Het NNO brengt op vrijdag 25 januari in Groningen (De Oosterpoort – aanvang 20.15 uur )Chopin’s Tweede pianoconcert.
Aan de vleugel neemt de wereldberoemde toppianiste Lilya Zilberstein plaats. Tevens staat Arvo Pärts Fratres voor strijkorkest en slagwerker op het programma, naast de Nederlandse première van Penderecki’s Achtste symfonie (‘Lieder der Vergänglichkeit’), waaraan het Noord Nederlands Concertkoor (NNCK) en sopraan Olga Pasichnyk, mezzosopraan Agnieszka Rehlis en bariton Thomas Bauer hun vocale medewerking verlenen.
Concertprogramma
Arvo Pärt’s welluidende, dromerige klanken doorbraken in de jaren 1970 het publieksonvriendelijke imago van ‘nieuwe muziek’. Pärts werken zijn schitterende akoestische regenbogen die zich vanuit het heden uitstrekken tot de middeleeuwen en oude Russisch-orthodoxe kerkmuziek. Velen zullen zich nog zijn indrukwekkende aanwezigheid herinneren tijdens het door het NNO georganiseerde Arvo Pärt Festival in 2004.

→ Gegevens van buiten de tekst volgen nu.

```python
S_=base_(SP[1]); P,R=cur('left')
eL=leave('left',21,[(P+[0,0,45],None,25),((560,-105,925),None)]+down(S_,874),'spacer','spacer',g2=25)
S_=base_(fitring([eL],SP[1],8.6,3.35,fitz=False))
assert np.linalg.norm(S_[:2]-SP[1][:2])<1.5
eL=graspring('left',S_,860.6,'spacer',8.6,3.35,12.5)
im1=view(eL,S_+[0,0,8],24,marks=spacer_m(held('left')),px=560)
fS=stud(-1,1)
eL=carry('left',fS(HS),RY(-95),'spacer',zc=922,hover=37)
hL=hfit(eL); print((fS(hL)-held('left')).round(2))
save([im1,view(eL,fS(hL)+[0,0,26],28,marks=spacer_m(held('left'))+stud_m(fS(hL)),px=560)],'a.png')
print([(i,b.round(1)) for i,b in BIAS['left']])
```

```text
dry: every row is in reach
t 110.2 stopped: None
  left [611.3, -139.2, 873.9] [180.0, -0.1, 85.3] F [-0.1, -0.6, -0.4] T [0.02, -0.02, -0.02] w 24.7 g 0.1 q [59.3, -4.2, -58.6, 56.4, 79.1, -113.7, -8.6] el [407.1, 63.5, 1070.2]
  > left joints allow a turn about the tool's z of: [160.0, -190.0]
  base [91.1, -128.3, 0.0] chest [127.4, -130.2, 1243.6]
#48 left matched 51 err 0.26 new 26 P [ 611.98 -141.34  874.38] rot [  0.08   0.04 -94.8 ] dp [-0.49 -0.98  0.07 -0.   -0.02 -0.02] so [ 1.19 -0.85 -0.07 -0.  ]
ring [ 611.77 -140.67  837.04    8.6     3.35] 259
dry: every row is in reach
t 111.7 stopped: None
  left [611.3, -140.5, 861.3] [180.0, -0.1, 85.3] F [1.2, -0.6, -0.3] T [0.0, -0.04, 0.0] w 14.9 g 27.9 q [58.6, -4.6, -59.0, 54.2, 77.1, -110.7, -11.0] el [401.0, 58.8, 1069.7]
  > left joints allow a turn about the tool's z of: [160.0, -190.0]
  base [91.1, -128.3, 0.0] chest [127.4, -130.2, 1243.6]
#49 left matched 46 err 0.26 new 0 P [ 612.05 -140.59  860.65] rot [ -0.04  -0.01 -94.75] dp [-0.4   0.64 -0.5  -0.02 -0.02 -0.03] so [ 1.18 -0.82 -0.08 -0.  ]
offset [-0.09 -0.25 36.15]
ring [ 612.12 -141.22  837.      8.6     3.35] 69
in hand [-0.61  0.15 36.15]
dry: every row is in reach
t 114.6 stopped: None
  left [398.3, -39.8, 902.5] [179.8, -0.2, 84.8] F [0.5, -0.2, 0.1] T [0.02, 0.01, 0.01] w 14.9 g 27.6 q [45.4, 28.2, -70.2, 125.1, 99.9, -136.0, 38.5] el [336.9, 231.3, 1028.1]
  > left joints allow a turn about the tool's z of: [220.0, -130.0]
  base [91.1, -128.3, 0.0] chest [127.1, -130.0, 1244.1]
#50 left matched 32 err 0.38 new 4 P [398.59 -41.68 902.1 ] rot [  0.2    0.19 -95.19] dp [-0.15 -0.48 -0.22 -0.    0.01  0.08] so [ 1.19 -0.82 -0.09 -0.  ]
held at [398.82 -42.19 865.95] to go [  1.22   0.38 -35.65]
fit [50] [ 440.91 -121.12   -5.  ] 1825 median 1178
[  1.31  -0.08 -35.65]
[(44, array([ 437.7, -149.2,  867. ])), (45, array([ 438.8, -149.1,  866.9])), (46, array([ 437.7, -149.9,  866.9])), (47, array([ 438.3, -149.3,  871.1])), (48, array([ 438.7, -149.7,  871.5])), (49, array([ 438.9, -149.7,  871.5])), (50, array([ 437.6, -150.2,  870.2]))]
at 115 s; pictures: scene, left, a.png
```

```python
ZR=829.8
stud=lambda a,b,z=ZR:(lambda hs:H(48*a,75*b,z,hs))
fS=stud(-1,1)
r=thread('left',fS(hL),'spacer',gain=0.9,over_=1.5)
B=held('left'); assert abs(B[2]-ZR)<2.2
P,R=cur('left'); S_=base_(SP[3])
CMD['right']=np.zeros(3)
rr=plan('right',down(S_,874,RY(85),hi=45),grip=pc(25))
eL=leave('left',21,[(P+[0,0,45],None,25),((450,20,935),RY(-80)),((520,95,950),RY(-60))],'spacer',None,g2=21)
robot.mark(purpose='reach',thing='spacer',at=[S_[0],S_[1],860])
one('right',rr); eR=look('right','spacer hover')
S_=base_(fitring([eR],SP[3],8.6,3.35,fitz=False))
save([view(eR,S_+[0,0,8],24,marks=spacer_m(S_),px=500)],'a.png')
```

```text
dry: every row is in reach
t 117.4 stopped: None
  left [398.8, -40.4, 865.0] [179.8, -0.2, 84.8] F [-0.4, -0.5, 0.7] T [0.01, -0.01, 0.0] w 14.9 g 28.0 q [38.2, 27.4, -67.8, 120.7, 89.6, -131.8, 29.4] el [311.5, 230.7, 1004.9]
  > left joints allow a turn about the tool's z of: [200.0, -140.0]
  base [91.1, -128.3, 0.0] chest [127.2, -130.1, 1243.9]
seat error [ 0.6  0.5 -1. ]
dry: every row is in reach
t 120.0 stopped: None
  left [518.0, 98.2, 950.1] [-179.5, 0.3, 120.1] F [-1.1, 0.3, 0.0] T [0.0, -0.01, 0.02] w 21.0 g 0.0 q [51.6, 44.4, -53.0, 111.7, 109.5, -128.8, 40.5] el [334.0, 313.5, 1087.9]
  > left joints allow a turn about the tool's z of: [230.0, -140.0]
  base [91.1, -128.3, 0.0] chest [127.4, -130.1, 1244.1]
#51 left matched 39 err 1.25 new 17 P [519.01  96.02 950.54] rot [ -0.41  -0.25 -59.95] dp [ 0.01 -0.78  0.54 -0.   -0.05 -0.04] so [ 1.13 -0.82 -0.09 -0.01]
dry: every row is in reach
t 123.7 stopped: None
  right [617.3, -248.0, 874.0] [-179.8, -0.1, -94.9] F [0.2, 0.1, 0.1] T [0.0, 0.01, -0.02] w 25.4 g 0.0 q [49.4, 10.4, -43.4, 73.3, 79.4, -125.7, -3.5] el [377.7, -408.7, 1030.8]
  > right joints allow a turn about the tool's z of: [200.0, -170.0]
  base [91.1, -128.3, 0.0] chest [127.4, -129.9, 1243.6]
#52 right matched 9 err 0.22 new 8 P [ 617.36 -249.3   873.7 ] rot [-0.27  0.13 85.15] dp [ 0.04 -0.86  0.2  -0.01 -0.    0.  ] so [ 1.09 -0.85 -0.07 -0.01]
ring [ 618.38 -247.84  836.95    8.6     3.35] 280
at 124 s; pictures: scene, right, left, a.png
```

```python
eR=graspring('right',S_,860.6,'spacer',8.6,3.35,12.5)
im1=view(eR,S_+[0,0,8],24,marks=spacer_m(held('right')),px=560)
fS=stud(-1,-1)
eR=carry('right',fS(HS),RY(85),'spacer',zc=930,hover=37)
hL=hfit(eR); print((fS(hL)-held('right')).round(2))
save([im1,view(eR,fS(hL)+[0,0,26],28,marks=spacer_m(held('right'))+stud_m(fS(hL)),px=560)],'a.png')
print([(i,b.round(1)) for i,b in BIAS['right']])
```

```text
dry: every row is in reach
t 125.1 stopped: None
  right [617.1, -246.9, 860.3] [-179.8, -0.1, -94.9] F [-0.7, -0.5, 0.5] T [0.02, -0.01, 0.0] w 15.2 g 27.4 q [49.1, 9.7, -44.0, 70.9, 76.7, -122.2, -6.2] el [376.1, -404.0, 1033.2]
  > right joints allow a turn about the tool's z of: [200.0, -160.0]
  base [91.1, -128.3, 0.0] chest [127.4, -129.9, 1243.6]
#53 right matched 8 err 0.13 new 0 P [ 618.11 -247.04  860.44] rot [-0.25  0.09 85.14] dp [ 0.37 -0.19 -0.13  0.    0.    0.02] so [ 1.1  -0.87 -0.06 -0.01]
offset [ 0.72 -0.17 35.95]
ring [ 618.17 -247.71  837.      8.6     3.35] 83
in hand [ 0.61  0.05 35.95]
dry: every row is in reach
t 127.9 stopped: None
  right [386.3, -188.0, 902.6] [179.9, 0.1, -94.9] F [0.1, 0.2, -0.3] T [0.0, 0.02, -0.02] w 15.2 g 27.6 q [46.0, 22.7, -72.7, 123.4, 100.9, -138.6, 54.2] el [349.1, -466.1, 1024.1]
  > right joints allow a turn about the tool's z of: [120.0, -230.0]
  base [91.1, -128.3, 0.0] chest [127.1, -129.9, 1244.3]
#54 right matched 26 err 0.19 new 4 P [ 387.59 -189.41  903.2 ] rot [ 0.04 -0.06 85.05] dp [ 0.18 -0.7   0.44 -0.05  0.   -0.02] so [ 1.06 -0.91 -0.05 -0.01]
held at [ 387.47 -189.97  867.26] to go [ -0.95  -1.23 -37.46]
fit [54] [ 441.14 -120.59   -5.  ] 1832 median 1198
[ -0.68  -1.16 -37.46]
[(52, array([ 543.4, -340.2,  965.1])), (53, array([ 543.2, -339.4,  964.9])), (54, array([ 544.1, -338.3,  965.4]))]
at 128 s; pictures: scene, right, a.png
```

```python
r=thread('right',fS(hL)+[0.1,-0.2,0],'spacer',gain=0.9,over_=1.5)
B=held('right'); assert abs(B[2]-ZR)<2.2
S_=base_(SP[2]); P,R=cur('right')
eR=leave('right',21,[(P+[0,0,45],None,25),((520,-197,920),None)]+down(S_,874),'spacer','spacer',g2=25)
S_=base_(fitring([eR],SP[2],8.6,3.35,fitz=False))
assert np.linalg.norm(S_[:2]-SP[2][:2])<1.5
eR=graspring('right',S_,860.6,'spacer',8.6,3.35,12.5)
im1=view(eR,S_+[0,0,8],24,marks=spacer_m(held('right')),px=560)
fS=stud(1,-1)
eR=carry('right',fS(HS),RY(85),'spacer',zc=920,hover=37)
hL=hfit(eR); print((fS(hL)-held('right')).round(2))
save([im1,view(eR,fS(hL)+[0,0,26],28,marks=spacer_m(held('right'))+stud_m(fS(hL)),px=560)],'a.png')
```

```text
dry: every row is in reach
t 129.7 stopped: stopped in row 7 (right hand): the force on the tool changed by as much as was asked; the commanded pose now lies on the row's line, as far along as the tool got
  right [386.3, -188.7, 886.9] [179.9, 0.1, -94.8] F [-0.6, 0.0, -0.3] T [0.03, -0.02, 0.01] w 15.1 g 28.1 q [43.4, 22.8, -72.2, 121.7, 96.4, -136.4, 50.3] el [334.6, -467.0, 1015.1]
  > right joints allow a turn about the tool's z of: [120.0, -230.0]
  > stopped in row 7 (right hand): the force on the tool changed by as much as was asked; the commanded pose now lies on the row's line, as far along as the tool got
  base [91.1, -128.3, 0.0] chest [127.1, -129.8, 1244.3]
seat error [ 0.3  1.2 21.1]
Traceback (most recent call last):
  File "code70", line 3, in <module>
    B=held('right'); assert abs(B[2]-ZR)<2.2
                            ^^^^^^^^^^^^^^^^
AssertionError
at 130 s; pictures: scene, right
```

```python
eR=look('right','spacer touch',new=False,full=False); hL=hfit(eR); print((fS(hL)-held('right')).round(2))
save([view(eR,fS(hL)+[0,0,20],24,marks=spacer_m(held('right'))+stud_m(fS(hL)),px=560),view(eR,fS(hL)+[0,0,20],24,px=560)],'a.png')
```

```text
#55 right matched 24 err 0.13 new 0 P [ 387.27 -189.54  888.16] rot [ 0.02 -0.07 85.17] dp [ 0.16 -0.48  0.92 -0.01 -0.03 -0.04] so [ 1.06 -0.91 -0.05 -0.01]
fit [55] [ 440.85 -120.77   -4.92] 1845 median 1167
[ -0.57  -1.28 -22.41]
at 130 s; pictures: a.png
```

Bij het horen van het Tweede pianoconcert van Frédéric Chopin schreef een Poolse krant ooit: “Chopin weet welke klanken we horen in onze velden en bossen. Hij heeft zich het lied van de Poolse landman eigen gemaakt en de melodieën van zijn geboortegrond verwerkt in zijn ambachtelijke composities en zijn elegante vertolkingen.” Schumann merkte daarentegen ooit eens op: “Chopins pianoconcerten zijn in rozen verpakte kanonnen”.
Tegenwoordig worden zijn concerten onder de Romantiek geschaard; ooit waren ze gedempte schreeuwen om aandacht voor het onderdrukte Poolse volk. Chopins landgenoot Penderecki bewoog hemel en aarde om enige warmte te brengen in de Koude Oorlog: zijn muziek grijpt vaak terug op de Romantiek.
Met afwisselend zoete melodiek en schrikwekkende klankblokken weet Penderecki te sussen, te schokken en te verbazen. Voor zijn Achtste symfonie (‘Lieder der Vergänglichkeit’) maakte Krzysztof Penderecki gebruik van teksten van Johann Wolfgang von Goethe, Achim von Arnim, Joseph von Eichendorff, Karl Kraus, Rainer Maria Rilke, Herman Hesse en Hans Bethge.